①少人数部隊を集合させるように多人数部隊を集合させるのは、お手本に名前を付けて兵士達に正確な判断をさせるからである。

②名前を付けたお手本に従わせて少人数部隊を集合させれば、多人数部隊を集合させるに至るのである。

③群臣が訓練して整え治めた少人数部隊に口頭で指示すれば、兵士達は正確な判断をして集合するのであり、軍隊の勢いで優劣を争うのである。

④多人数部隊の勢いで優劣を争うに至れば、敵軍とせめぎ合う事態がわずかになるのである。従って、全てのお手本は名前を付けるのである。
書き下し文
①寡(か)を闘(あつ)めしむ如くして衆を闘(あつ)めしむは、刑に名づけて是(ぜ)せしめばなり。

②名づける刑の如くせしめて寡(か)を闘(あつ)めしめば、衆を闘(あつ)めしむに是(ゆ)くなり。

③刑(おさ)める寡(か)に名づけば、是(ぜ)して闘(あつ)まりて衆に如(ゆ)き、闘(たたか)わすなり。

④衆を闘(たたか)わすに如(ゆ)けば、闘(たたか)うこと寡(すく)なくするなり。是(いか)なる刑も名づけるなり。
<語句の注>
・1つ目の「闘」は①②集合する、③④優劣を比べる、の意味。
・「衆」は①②③④多くの人々、の意味。
・「如」は①~のようにする、②従う、③④至る、の意味。
・2つ目の「闘」は①②③集合する、④争う、の意味。
・「寡」は①②③少し、④わずかにする、の意味。
・「刑」は①②手本、③整え治める、④手本、の意味。
・「名」は①②名前をつける、③言葉で表現する、④名前をつける、の意味。
・「是」は①正確な判断、②至る、③正確な判断、④全ての、従って、の意味。
・「也」は①因果関係を表す助詞、②③④断定の語気、の意味。
<解読の注>
・孫子(講談社)の原文は「闘衆如闘寡、形名是也。」と「刑」を「形」とするが、中國哲學書電子化計劃「銀雀山漢墓竹簡(孫子)」の原文に従った。
・この句には四通りの書き下し文と解読文がある。①②③④と付番して、それぞれについて解説する。

<①について>
・「衆」の“多くの人々”は、其五1-1①「衆」等同様に「多人数部隊」と解読。②③④も同様に解読。

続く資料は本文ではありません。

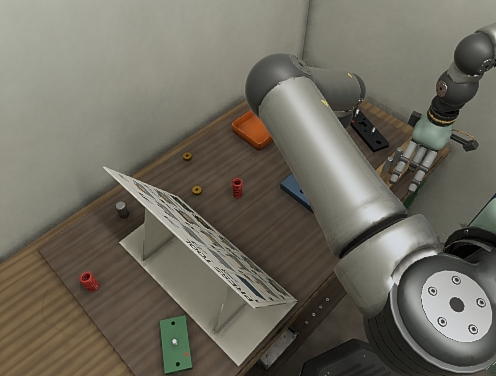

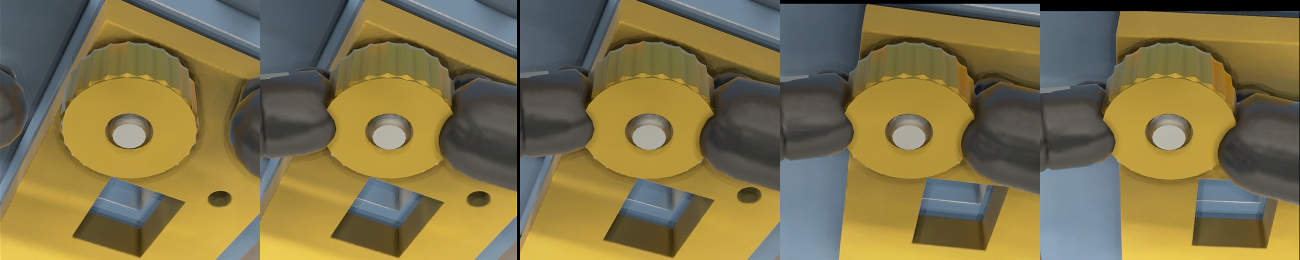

・「寡」の“少し”は、其五1-1①「寡」等同様に「少人数部隊」と解読。②③も同様に解読。

<②について>
・特に無し。

<③について>
・「刑める寡」の直訳は“整え治めた少人数部隊”となる。これは、其五1-1③「多人数部隊を整える群臣は、訓練する少人数部隊を見分けるのであり、戦略、戦術を実行する正しい方法の通りに実行させる」で群臣が整え治めた少人数部隊と同意と考察。結果、「群臣が訓練して整え治めた少人数部隊」と補って解読。

・「名」の“言葉で表現する”は、口頭で「少人数部隊」に指示を出すことと考察。結果、「口頭で指示する」と解読。なお、「名前を付けたお手本」があるからこそ口頭の指示で伝わるのだと解釈できる。

・1つ目の「闘」の“優劣を比べる”は、「戦」の“優劣を争う”と同意であるため其三6-1⑧「戦」の「軍隊の勢いで優劣を争う」の意味を積み上げていると考察し、「(軍隊の)勢いで優劣を争う」と解読。④も同様に解読。

<④について>
・2つ目の「闘」の“争う”は、「戦」の“せめぎ合う”と同意と考察し、「せめぎ合う」と言い換えた。

・「是」は 、話の流れを重視すれば“従って”の意味を採用して締めくくるのが適当と思われる。しかし、名前を付けていないお手本があれば、「多人数部隊の勢いで優劣を争うに至れば、敵軍とせめぎ合う事態がわずかになる」は実現し難いと思われるため、“全ての”の意味もあると考察。結果、「是」は“全ての”と“従って”の掛け言葉と解釈して解読した。